I've been very busy the past couple of weeks on new project I will bring forward eventually meaning soon. I have been laboring on an oil painting rich with colors and textiles which I am calling "Man contemplative in Esso gas station, circa 1970." For funny joke I was not terribly amused by told to me by my friend Dale, look here: "You ought to call it "Man constipated in Esso gas station." Dale is not knowledged man in art matters as is obvious by his poor remark in regards to my artwork.
My friend Dale, of course you will remember as heavy church-goer with unsatisfied nyphomaniac wife who often lets slit in skirt ride high on the thigh when yours truly, Berhardt Goats comes to dinner and also many drinks. A favorite film of mine is "The Man Who Came To Dinner" as I believe it deals with similar subject matter.
Unlike Dale I spend a great deal of time reading art books and reading auction magazines. Many oil paintings such as the one I am working on have sold for millions of dollars. According to my calculations I should be able to sell mine for around $800,000 at auction when I finish painting it. While my lack of name recognition in the art world, with the exception of appearing on many post-it notes and "While You are Away" phone message pads, I have something of a marketing weakness that will drive down the sale price. On the upside, I am alive while many of these other artists are long dead, which allows me to attend book signings at Barnes & Noble, look on at auctions and make other public appearances, driving up the value of my art. When I die I imagine my earning power will be somewhat reduced in most ways.
Penniless noder name of maxClimb has asked me to make an Energizer Bunny reference. This is it. Still no new reports on lesbian co-workers at CWAF, Ltd. as I've been working from home nights to fulfill my commitments there. Noder haze, apparently some sort of legal expert according to his wordiness has warned me about admitting openly to securities fraud.

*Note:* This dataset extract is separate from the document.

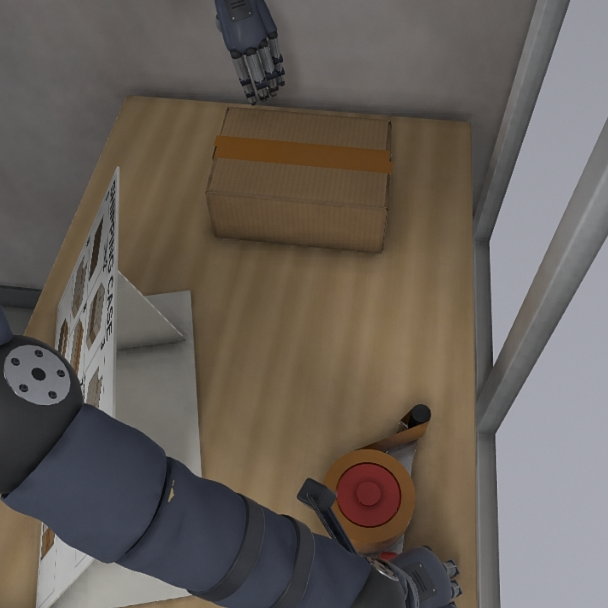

White collar crime is something I work to eliminate as it hurts no one and takes cops away from drug deals and whores.
Moving right along I expect my oil painting to be complete by Christmas in time for the January art auctions. I've already written to several requesting admission and asked for paperwork needed to enter my oil painting into the selling ring. I've requested minimum bid to be set at $200,000 as such a low price will encourage rabid bidding from art buyers. It may get more than $800,000 in a rabid bidding war but as things stand I'm only expecting an $800,000 payday.

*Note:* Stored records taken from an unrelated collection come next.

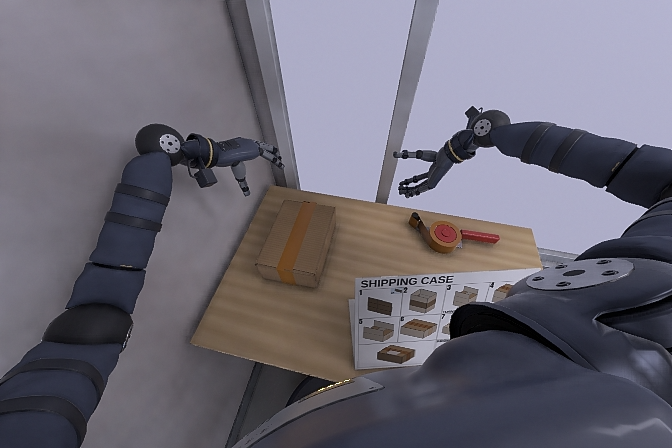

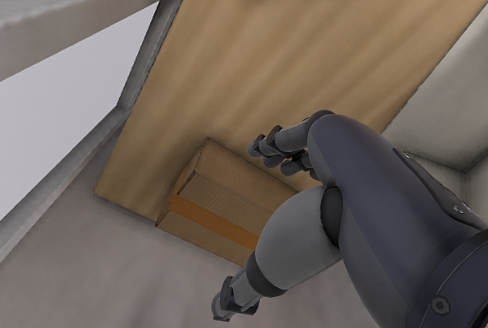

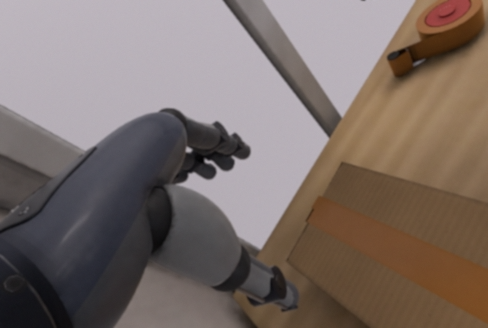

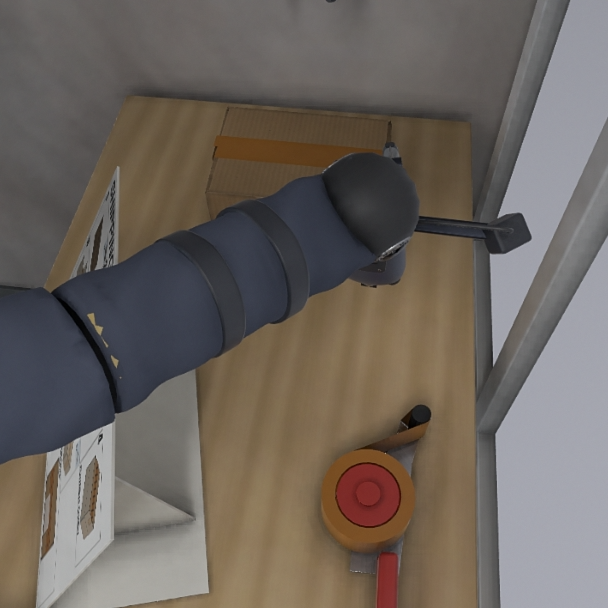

As I work on my painting (this morning I finished putting flourishes on some of the flowers that adorn the top of the tank in the Esso restroom featured in my work), I think about how I work three jobs, between sales work at CWAF, Ltd. and part time gigs as an unqualified remedial science teacher and a substantially less unqualified substitute gym teacher, and still have time to work on an oil painting. If the poor weren't so lazy and drunk they could paint three or four oil paintings a month and even if they only sold each one for $200,000 they would still pick up close to a million dollars every month. Yes, these figures are per month. Put this week's beer and grass money aside to buy art supplies and you'll be on the money train soon. Oil paintings sell for big money. This is called pulling yourself up by your bootstraps.

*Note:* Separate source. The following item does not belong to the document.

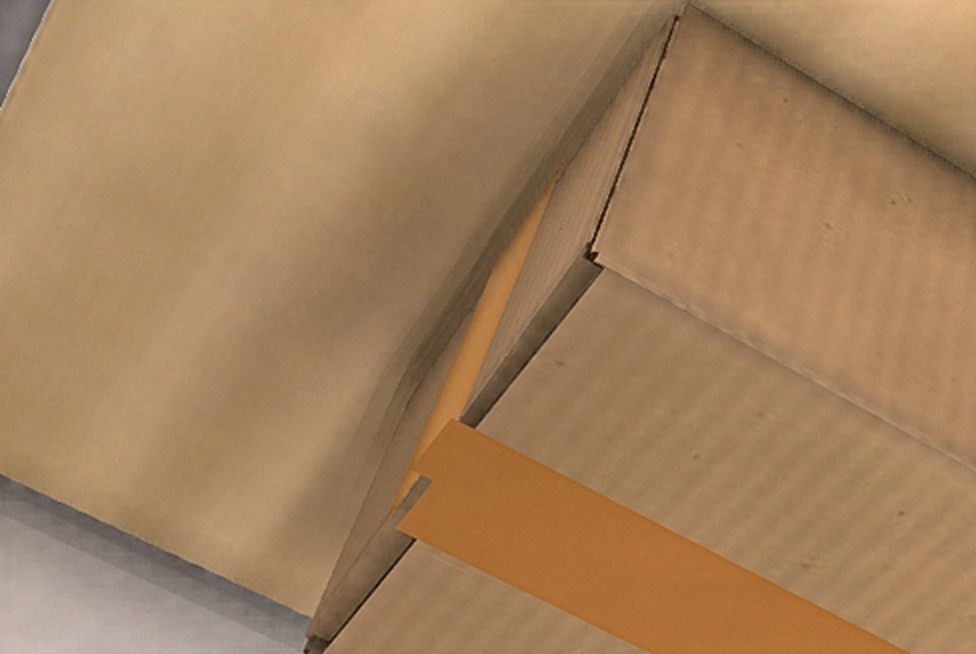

My new friend Chopper, a Harley Davidson motorcycle enthusiast and Vietnam veteran with three steel plates in his head, not just one, told me he makes money by going to the homes of destitute people and offering them ten bucks and a case of beer for their furniture. He then turns around and sells the furniture on eBay for $500-$1000, after which he sends a little note card to the original owners of sold furniture detailing the extent of his profit margin and then writing "LOSER" in big black letters below. Chopper also warns me of a rising insurgency in the Greater Baltimore Area. Apparently a rebel army is forming to overthrown the Maryland government and Chopper wants me in his counterinsurgency army. I told him he has to wait until after my painting is done.